Another allegation of fraudulently or recklessly based revenue recognition is that defendant bowed to pressure from its client to recognize $3 million worth of income on a contract with General Dynamics on which hardly any work had been performed and basically only materials had been ordered. The allegations are that Frigitemp wished to employ the cost to cost percentage of completion method of accounting to justify recognizing this income, which defendant admitted in its own internal memorandum was not an appropriate method of accounting when very little work on a contract has been performed. Admittedly, on management’s insistence, defendant then devised a method of computation, which defendant itself described as "extremely judgmental”, by which it essentially granted the client its request to recognize a substantial amount of income on a contract not yet performed. These allegations and others in the complaint concerning defendant’s method of verification of this income support the claim that defendant may have violated its obligation as an independent public auditor to maintain its independence from its client and to limit its function to verifying the client’s figures, and not devising a speculative method of income calculation in order to meet the client’s desires. That defendant resorted to such methods in order to justify inclusion of this $3 million supports a claim for fraud based either on intentional or grossly reckless misrepresentations.
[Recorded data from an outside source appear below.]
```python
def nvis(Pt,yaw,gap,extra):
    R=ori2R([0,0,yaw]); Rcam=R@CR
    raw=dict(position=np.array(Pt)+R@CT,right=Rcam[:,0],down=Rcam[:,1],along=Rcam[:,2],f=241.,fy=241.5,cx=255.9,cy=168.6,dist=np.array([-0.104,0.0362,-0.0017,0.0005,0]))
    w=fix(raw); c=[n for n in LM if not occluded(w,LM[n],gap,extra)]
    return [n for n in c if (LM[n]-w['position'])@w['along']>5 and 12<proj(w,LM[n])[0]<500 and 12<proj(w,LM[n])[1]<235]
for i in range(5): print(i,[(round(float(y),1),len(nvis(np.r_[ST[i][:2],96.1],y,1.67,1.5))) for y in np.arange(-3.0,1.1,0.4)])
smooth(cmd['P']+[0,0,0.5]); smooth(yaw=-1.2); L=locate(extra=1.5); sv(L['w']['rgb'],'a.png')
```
*311Further allegations of fraud based on unsupportable verifications of Frigitemp’s calculations concern defendant’s acceptance of Frigitemp’s claim that it was justified in reducing by over 40% the hours of labor required to perform a contract, which reduction had the effect of increasing the income to be realized on that contract. Verification of this claim was based primarily on management’s assessment of the hours required, not an independent source of verification, and a visual inspection of the work facility by the partner in charge of the audit, who, to plaintiff’s knowledge, had no engineering experience.
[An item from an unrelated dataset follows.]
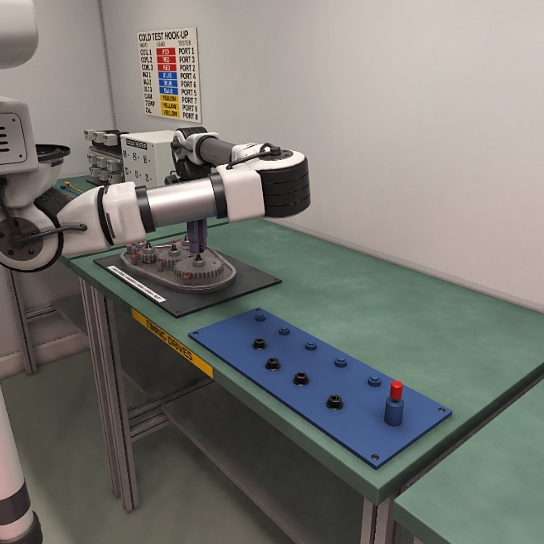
These and other allegations in the complaint are supportive of conduct grossly departing from generally accepted auditing and accounting standards by which a public auditor is obligated to conduct an audit. That they arise in the context of auditing a company known to be riddled with extremely poor internal controls, a past history of fraud and persistent behavior of violating generally accepted accounting standards more than amply supports a cause of action for fraud. Defendant was aware for instance that the company had such a cash flow problem that at one time it was not paying its Federal taxes. The defendant also learned that Frigitemp had sent to an auditor of one of its customers fictitious invoices and later destroyed them. The complaint refers to instances, supported by defendant’s own internal memoranda, when defendant either neglected or delayed going to the board of directors’ audit committee once it learned of the management’s highly improper and weak accounting practices, acts contrary to the obligations of an independent auditor.
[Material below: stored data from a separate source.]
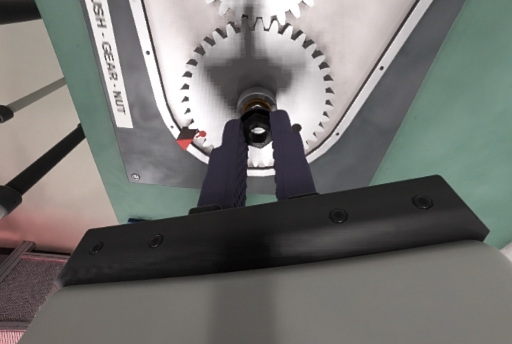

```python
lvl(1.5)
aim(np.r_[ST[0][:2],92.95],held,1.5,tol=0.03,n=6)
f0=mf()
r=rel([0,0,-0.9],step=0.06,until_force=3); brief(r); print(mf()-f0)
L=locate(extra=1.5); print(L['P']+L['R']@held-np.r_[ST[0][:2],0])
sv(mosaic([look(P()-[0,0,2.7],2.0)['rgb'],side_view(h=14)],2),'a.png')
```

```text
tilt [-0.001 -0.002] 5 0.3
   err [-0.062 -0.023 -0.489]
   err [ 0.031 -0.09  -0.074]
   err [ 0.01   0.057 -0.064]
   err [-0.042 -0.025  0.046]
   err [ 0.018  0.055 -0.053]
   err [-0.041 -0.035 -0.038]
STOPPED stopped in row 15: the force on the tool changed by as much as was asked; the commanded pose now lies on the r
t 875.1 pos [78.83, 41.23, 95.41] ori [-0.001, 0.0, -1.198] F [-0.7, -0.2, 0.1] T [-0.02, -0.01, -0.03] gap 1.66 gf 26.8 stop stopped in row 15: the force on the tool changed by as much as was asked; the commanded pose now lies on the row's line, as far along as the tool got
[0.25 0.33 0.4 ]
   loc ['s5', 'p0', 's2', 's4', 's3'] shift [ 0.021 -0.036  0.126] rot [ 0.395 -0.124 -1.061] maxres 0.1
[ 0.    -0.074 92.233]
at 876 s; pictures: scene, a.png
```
Clearly there are ample factual allegations indicating either defendant’s knowing participation in Frigitemp’s fraud or its making of grossly reckless misstatements sufficient to state an action for fraud. (See, State St. Trust Co. v Ernst, 278 NY 104, 112.) Not only is scienter pleaded and supported, but sufficient facts are also pleaded to demonstrate that defendant was aware that plaintiff was Frigitemp’s leading performance bond underwriter and would therefore reasonably rely on defendant’s certifications of Frigitemp’s financial status before determining whether to bond Frigitemp’s work. A cause of action in fraud having been stated, we therefore reverse Special Term’s order dismissing the third amended complaint with leave to replead and dismiss defendant’s cross appeal as moot. Concur—Kupferman, J. P., Ross, Carro, Rosenberger and Wallach, JJ.